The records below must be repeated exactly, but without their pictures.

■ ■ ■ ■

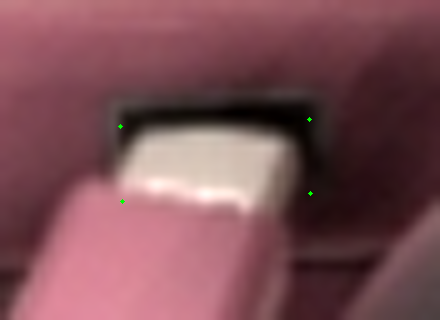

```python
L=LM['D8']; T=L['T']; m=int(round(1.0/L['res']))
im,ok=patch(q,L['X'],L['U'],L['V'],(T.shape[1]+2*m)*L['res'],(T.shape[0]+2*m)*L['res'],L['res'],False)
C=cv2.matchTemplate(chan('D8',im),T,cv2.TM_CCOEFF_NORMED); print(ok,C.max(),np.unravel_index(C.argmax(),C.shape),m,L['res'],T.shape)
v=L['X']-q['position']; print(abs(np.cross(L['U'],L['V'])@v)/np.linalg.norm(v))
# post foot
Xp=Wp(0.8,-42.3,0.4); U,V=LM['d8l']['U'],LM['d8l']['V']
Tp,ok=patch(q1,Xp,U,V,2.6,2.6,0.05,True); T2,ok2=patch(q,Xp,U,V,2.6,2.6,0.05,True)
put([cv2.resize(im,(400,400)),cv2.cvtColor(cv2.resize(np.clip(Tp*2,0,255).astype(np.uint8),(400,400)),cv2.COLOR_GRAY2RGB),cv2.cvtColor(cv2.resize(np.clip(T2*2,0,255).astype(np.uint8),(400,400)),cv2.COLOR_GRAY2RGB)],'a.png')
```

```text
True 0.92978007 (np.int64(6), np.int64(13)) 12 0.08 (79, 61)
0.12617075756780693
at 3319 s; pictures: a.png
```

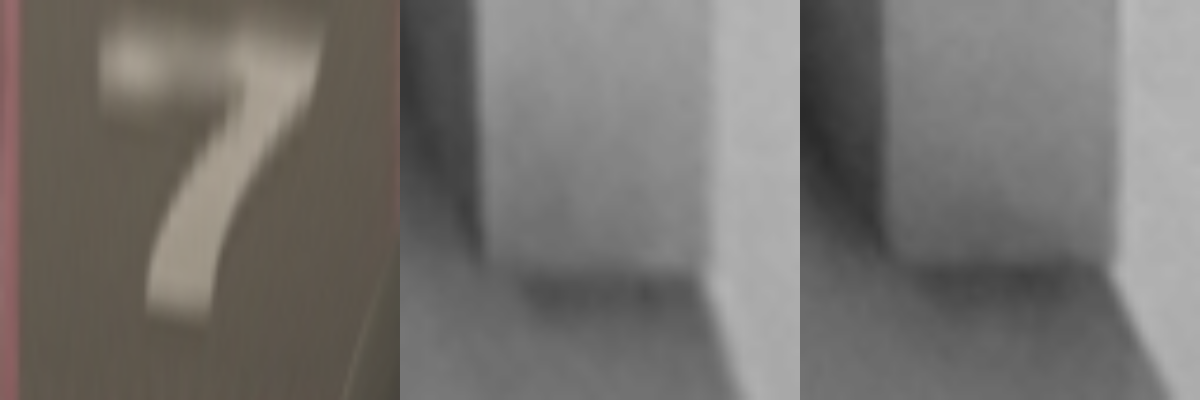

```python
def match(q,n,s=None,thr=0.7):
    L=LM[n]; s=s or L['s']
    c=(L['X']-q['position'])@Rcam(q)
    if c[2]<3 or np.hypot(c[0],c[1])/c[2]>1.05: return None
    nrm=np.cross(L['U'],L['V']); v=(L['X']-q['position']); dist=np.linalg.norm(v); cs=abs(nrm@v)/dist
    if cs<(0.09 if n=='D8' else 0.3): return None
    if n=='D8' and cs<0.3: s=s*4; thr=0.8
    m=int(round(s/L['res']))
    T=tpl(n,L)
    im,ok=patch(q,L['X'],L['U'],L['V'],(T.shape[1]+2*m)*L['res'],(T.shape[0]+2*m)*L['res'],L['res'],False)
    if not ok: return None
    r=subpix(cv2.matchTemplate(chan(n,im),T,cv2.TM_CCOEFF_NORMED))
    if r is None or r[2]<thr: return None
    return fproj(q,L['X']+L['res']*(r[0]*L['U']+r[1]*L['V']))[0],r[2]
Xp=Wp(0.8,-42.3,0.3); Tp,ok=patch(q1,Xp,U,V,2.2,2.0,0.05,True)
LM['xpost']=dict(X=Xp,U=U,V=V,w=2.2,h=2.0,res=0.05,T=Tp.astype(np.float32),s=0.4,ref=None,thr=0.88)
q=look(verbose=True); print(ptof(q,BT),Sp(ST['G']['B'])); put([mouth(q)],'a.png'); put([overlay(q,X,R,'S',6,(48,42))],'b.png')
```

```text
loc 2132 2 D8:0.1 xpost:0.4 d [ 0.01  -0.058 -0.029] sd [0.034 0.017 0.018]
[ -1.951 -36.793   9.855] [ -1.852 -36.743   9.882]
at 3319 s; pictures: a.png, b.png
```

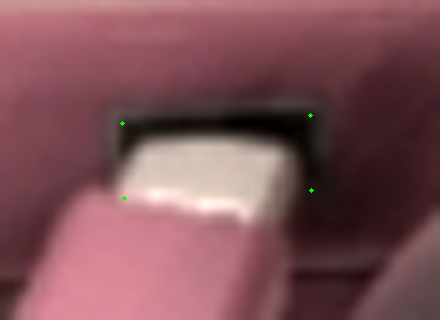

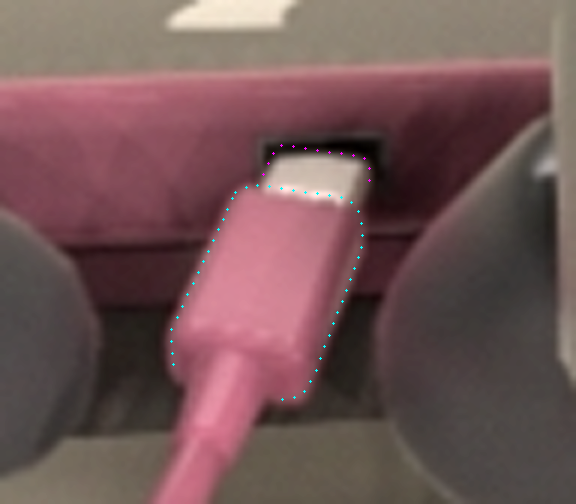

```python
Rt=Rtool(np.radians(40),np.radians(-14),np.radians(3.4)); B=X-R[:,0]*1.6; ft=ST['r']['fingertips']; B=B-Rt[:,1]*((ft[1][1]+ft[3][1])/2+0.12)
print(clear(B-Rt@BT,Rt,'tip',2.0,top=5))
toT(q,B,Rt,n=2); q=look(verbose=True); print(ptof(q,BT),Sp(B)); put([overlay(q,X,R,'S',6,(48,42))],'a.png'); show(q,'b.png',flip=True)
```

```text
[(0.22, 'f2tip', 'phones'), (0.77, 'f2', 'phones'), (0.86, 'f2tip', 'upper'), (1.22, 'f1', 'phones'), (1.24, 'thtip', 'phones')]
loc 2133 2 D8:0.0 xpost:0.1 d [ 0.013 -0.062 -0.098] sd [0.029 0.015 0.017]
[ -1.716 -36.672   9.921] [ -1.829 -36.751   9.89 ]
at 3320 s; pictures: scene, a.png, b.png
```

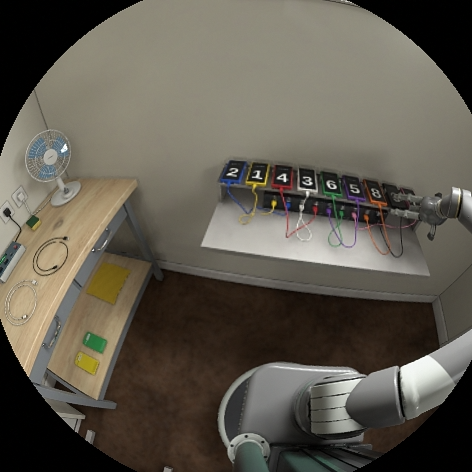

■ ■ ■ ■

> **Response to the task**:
```python
L=LM['D8']; T=L['T']; m=int(round(1.0/L['res']))
im,ok=patch(q,L['X'],L['U'],L['V'],(T.shape[1]+2*m)*L['res'],(T.shape[0]+2*m)*L['res'],L['res'],False)
C=cv2.matchTemplate(chan('D8',im),T,cv2.TM_CCOEFF_NORMED); print(ok,C.max(),np.unravel_index(C.argmax(),C.shape),m,L['res'],T.shape)
v=L['X']-q['position']; print(abs(np.cross(L['U'],L['V'])@v)/np.linalg.norm(v))
# post foot
Xp=Wp(0.8,-42.3,0.4); U,V=LM['d8l']['U'],LM['d8l']['V']
Tp,ok=patch(q1,Xp,U,V,2.6,2.6,0.05,True); T2,ok2=patch(q,Xp,U,V,2.6,2.6,0.05,True)
put([cv2.resize(im,(400,400)),cv2.cvtColor(cv2.resize(np.clip(Tp*2,0,255).astype(np.uint8),(400,400)),cv2.COLOR_GRAY2RGB),cv2.cvtColor(cv2.resize(np.clip(T2*2,0,255).astype(np.uint8),(400,400)),cv2.COLOR_GRAY2RGB)],'a.png')
```

```text
True 0.92978007 (np.int64(6), np.int64(13)) 12 0.08 (79, 61)
0.12617075756780693
at 3319 s; pictures: a.png
```


```python
def match(q,n,s=None,thr=0.7):
    L=LM[n]; s=s or L['s']
    c=(L['X']-q['position'])@Rcam(q)
    if c[2]<3 or np.hypot(c[0],c[1])/c[2]>1.05: return None
    nrm=np.cross(L['U'],L['V']); v=(L['X']-q['position']); dist=np.linalg.norm(v); cs=abs(nrm@v)/dist
    if cs<(0.09 if n=='D8' else 0.3): return None
    if n=='D8' and cs<0.3: s=s*4; thr=0.8
    m=int(round(s/L['res']))
    T=tpl(n,L)
    im,ok=patch(q,L['X'],L['U'],L['V'],(T.shape[1]+2*m)*L['res'],(T.shape[0]+2*m)*L['res'],L['res'],False)
    if not ok: return None
    r=subpix(cv2.matchTemplate(chan(n,im),T,cv2.TM_CCOEFF_NORMED))
    if r is None or r[2]<thr: return None
    return fproj(q,L['X']+L['res']*(r[0]*L['U']+r[1]*L['V']))[0],r[2]
Xp=Wp(0.8,-42.3,0.3); Tp,ok=patch(q1,Xp,U,V,2.2,2.0,0.05,True)
LM['xpost']=dict(X=Xp,U=U,V=V,w=2.2,h=2.0,res=0.05,T=Tp.astype(np.float32),s=0.4,ref=None,thr=0.88)
q=look(verbose=True); print(ptof(q,BT),Sp(ST['G']['B'])); put([mouth(q)],'a.png'); put([overlay(q,X,R,'S',6,(48,42))],'b.png')
```

```text
loc 2132 2 D8:0.1 xpost:0.4 d [ 0.01  -0.058 -0.029] sd [0.034 0.017 0.018]
[ -1.951 -36.793   9.855] [ -1.852 -36.743   9.882]
at 3319 s; pictures: a.png, b.png
```



```python
Rt=Rtool(np.radians(40),np.radians(-14),np.radians(3.4)); B=X-R[:,0]*1.6; ft=ST['r']['fingertips']; B=B-Rt[:,1]*((ft[1][1]+ft[3][1])/2+0.12)
print(clear(B-Rt@BT,Rt,'tip',2.0,top=5))
toT(q,B,Rt,n=2); q=look(verbose=True); print(ptof(q,BT),Sp(B)); put([overlay(q,X,R,'S',6,(48,42))],'a.png'); show(q,'b.png',flip=True)
```

```text
[(0.22, 'f2tip', 'phones'), (0.77, 'f2', 'phones'), (0.86, 'f2tip', 'upper'), (1.22, 'f1', 'phones'), (1.24, 'thtip', 'phones')]
loc 2133 2 D8:0.0 xpost:0.1 d [ 0.013 -0.062 -0.098] sd [0.029 0.015 0.017]
[ -1.716 -36.672   9.921] [ -1.829 -36.751   9.89 ]
at 3320 s; pictures: scene, a.png, b.png
```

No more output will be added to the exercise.